Krishnadev Rai, 35, a construction worker in Bangalore who hails from the northern state of Bihar, was relieved to hear about the special trains and longed to reunite with his wife and children 1,300 miles away.

The police told him that he could not leave without the permission of his employer. The company relented after a protest by the workers, said Rai. But on May 13, work restarted at Rai’s construction site, and he changed his plan overnight. He needs to earn money before he returns home, he said. “What else can a poor man do?”

Local governments are encouraging workers to stay where they are by offering financial assistance to those who are formally registered with the authorities. Bihar, a poor, populous state that is a major source of migrant workers, said it had made cash transfers to over 670,000 people across the country. It was also reluctant to accept workers returning home, to prevent the spread of the virus. More than a million workers have already returned home from major cities.

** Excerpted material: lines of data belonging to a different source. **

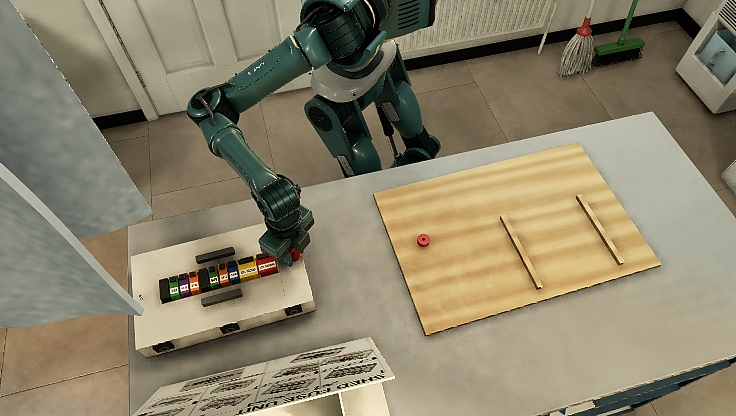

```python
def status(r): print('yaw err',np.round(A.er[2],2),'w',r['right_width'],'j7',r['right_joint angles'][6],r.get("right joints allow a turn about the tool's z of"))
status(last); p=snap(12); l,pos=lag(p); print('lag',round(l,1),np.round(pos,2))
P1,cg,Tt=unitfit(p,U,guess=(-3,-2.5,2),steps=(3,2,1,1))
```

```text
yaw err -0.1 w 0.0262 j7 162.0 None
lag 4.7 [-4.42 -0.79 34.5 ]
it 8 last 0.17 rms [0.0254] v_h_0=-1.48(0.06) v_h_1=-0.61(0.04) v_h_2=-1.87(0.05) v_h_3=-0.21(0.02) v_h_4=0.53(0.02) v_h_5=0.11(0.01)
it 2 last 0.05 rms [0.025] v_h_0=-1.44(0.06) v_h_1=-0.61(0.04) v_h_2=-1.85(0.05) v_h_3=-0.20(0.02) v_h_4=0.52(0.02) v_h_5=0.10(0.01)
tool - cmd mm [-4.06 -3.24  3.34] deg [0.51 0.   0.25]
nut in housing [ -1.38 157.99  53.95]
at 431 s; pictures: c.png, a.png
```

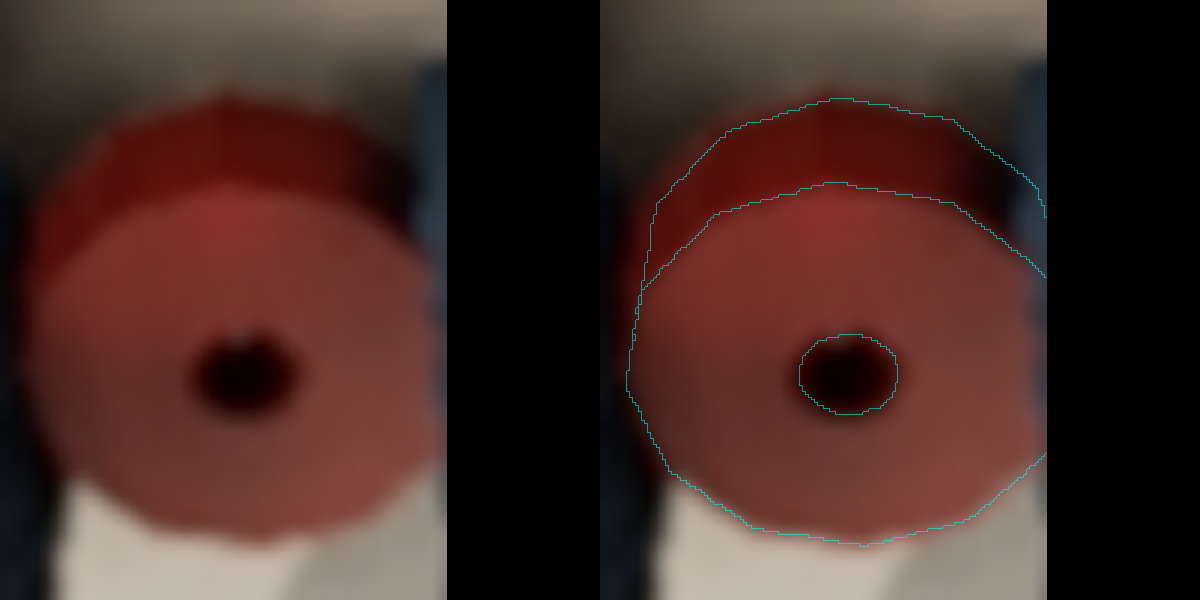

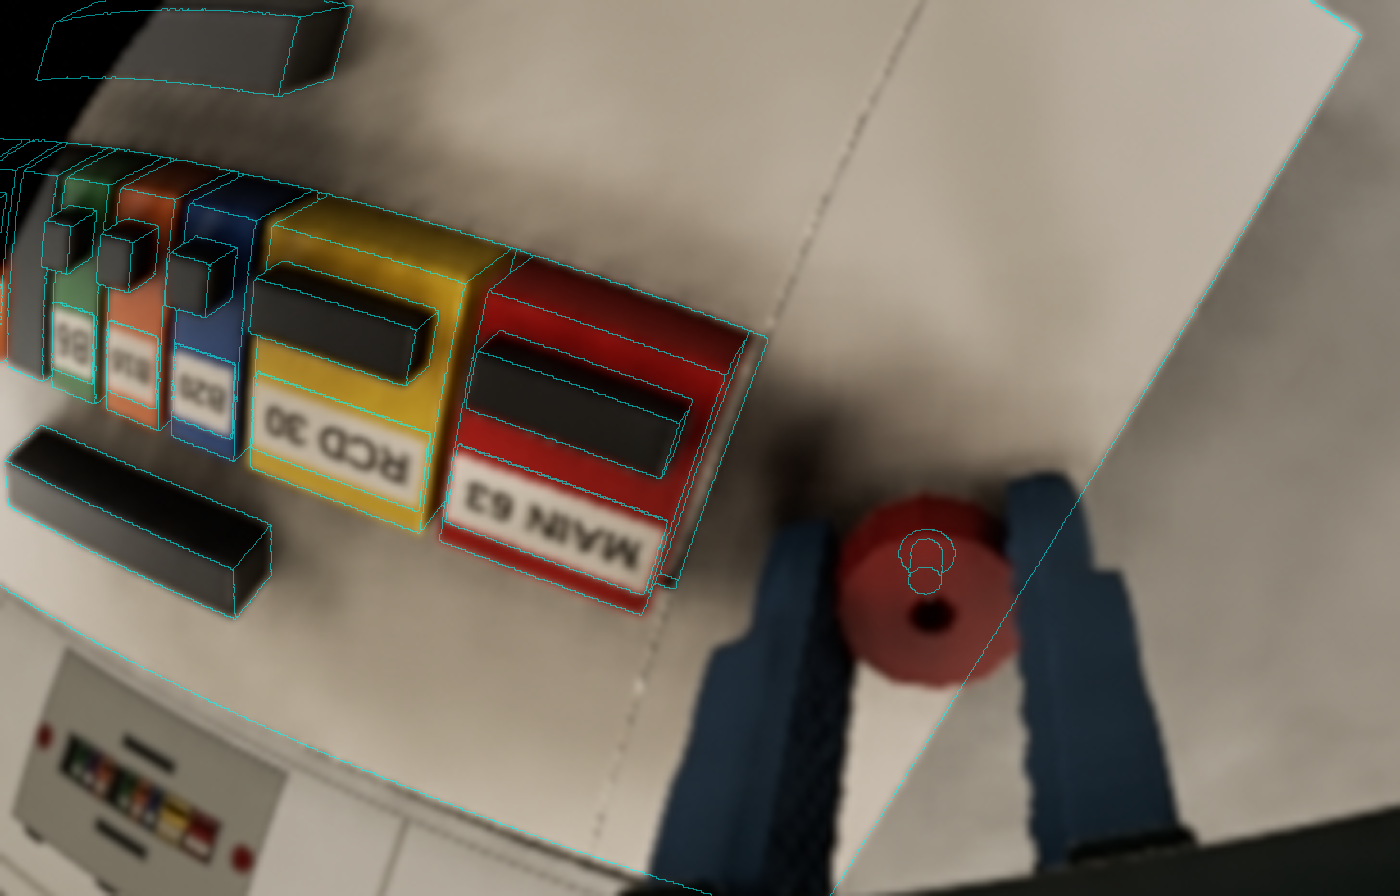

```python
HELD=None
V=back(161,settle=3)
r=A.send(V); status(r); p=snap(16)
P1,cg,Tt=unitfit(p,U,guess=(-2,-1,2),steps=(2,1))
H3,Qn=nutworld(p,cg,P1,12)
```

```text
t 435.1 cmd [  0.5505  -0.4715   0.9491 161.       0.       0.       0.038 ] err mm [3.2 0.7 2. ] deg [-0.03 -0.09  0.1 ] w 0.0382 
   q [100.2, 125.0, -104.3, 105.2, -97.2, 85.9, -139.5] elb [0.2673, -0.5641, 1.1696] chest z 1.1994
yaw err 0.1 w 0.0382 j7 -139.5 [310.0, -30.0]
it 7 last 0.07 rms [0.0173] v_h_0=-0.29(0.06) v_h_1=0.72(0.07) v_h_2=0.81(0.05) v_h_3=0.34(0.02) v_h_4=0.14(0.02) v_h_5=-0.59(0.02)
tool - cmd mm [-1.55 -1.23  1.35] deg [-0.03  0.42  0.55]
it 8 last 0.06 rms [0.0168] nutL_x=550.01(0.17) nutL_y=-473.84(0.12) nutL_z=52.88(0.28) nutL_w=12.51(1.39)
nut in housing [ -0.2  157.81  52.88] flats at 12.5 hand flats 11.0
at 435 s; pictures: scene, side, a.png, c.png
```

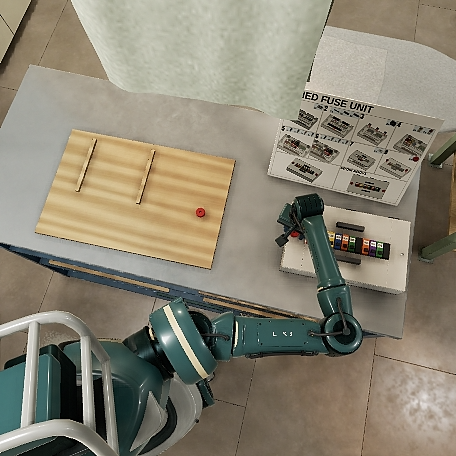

Kumar, the worker stranded in New Delhi, said his patience was running low. “We are trapped inside and suffocating,” said the father of three. He said he had run out of excuses to give his 4-year-old daughter, who cries for milk the family cannot buy. He knows that migrants have died trying to reach home, but one day soon, he said, he may have to take his chances.

Some of those who got home say it was worth the risk. Chandra Mohan, a 24-year-old plumber, left Delhi in the first wave of migrants in late March. He reached his village after a three-day journey partly on foot. There is no work in the village either, but his family survives thanks to their small farm.

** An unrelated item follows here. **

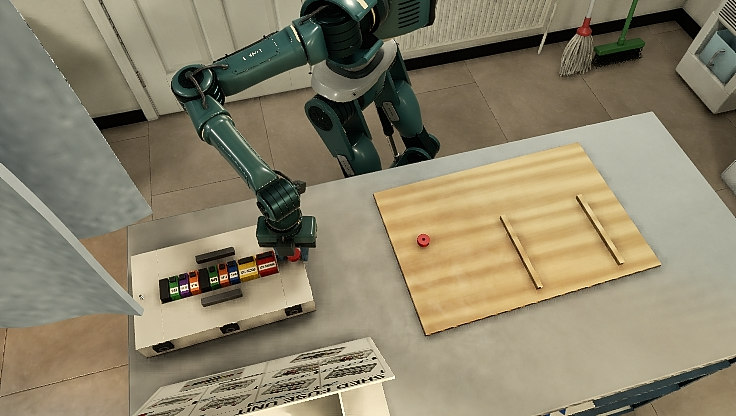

He is a relieved man. “I am glad I left,” he said. “Some of my friends who stayed back regret not coming.” Mohan said he will not return to the city until the pandemic ends.

On Thursday morning, the same desperation that led Mohan to leave was on full display on a highway on the outskirts of the nation’s capital. Anish Singh was one of dozens of men and women with their lives bundled on their backs trying to get home.

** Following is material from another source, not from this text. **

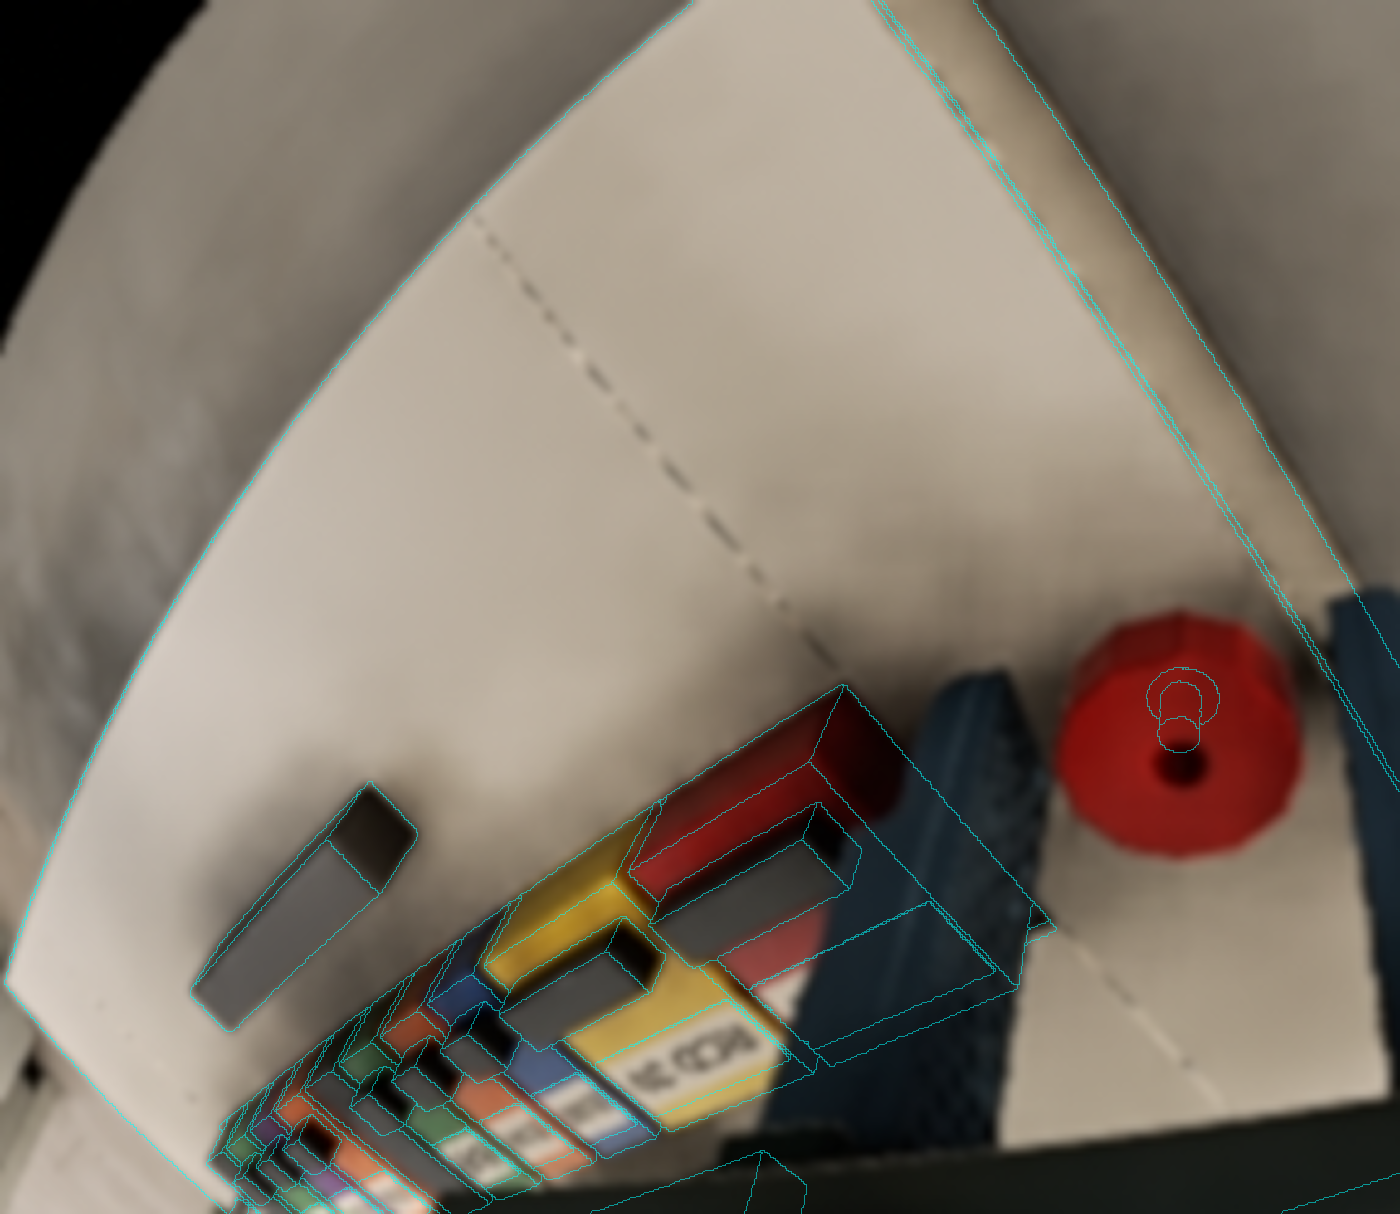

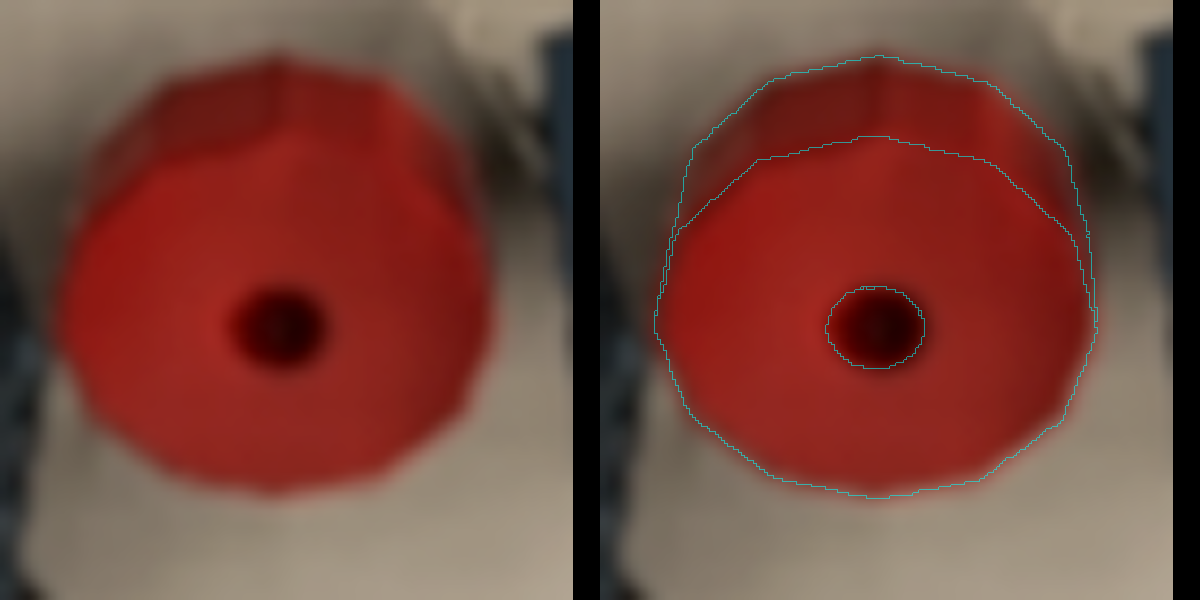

For the last 20 years, Singh has driven a bicycle rickshaw through the streets of Delhi. Now, after weeks with no work and little food, all he wanted was to be with his wife and children. They, too, were barely eating, since he could not send them any money during the lockdown.

Unable to read or write, Singh, 36, could not navigate the online booking process for the special migrant trains. He planned to work as a farm laborer back in the village. Ahead lay the road, already baking under the summer sun. He had 340 miles to go.

“I will walk as long as I can,” he said. “I have no other option.”